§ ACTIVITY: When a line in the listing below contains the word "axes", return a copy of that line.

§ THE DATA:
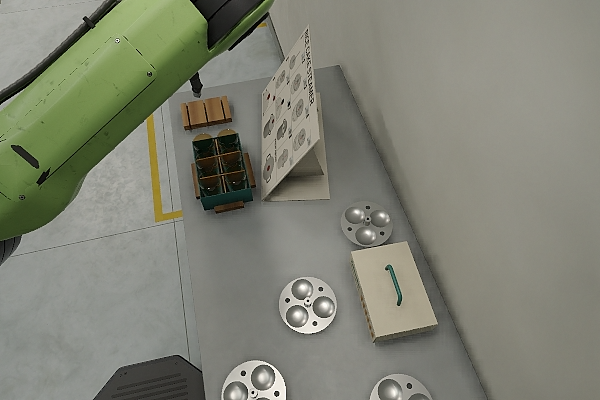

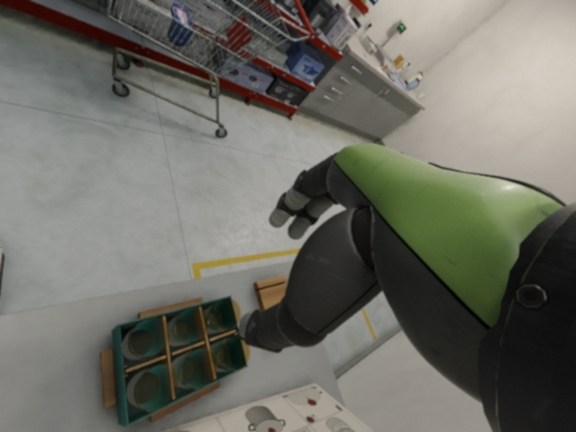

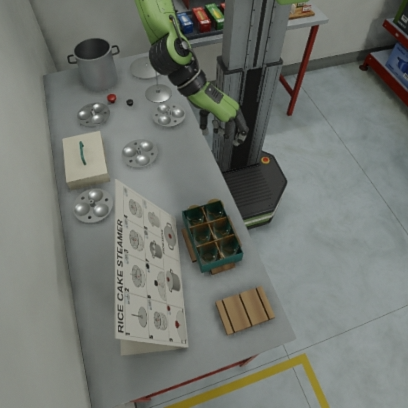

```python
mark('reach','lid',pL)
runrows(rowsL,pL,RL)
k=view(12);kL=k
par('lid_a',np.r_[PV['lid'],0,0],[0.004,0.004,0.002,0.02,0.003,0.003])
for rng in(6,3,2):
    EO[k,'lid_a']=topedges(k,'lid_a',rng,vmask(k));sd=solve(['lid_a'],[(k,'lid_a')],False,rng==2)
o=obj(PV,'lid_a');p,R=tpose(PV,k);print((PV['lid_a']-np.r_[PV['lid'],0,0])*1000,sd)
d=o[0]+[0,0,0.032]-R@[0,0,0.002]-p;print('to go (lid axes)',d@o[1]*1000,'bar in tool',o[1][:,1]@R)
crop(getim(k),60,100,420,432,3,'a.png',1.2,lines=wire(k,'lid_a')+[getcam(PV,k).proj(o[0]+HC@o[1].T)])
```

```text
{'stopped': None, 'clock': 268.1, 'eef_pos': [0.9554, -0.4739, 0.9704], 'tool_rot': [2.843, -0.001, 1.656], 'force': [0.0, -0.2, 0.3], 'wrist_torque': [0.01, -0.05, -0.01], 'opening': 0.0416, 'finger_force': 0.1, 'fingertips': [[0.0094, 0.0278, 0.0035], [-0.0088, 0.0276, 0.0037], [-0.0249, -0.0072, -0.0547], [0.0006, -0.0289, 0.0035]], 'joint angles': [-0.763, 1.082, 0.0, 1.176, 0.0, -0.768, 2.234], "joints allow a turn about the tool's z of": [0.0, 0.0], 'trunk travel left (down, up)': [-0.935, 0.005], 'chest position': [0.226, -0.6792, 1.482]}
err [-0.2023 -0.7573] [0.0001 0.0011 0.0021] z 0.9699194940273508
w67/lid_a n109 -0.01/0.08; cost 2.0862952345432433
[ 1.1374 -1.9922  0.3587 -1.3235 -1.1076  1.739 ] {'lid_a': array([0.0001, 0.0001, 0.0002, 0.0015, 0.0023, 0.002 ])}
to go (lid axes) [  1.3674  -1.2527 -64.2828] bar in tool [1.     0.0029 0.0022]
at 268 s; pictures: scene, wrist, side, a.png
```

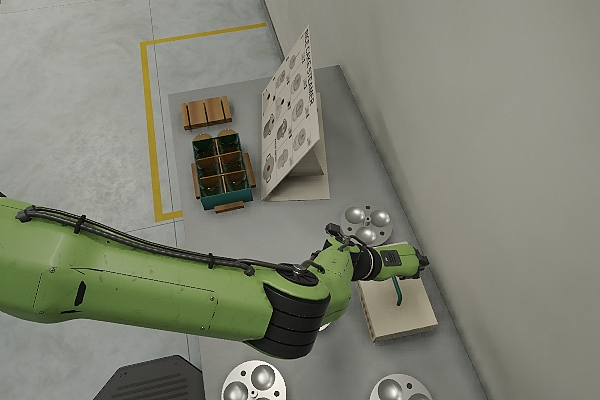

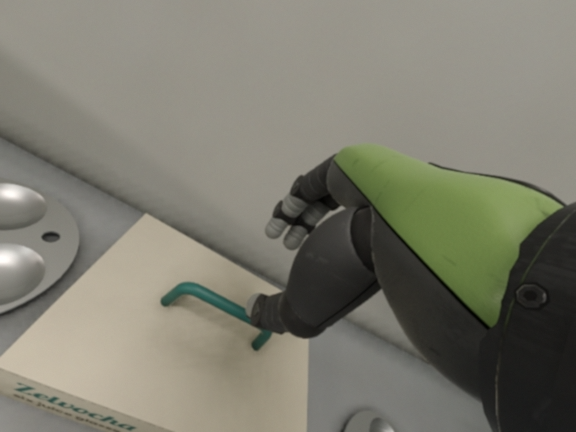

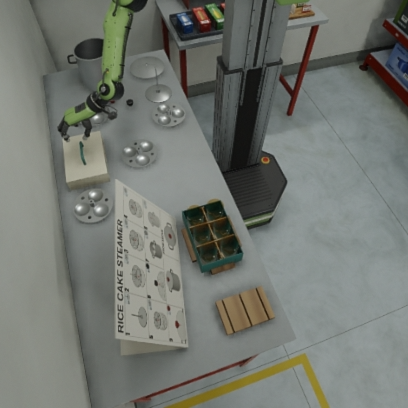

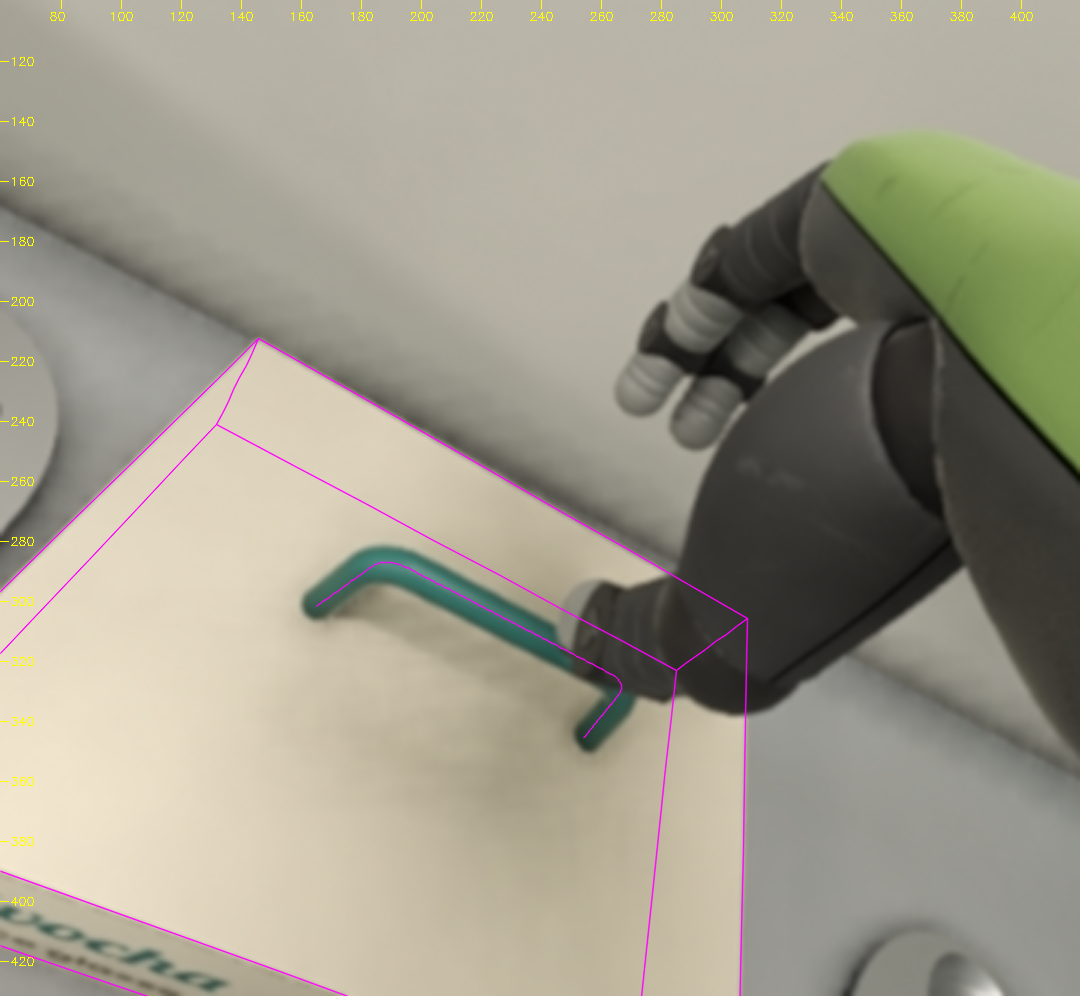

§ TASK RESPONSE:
d=o[0]+[0,0,0.032]-R@[0,0,0.002]-p;print('to go (lid axes)',d@o[1]*1000,'bar in tool',o[1][:,1]@R)
to go (lid axes) [  1.3674  -1.2527 -64.2828] bar in tool [1.     0.0029 0.0022]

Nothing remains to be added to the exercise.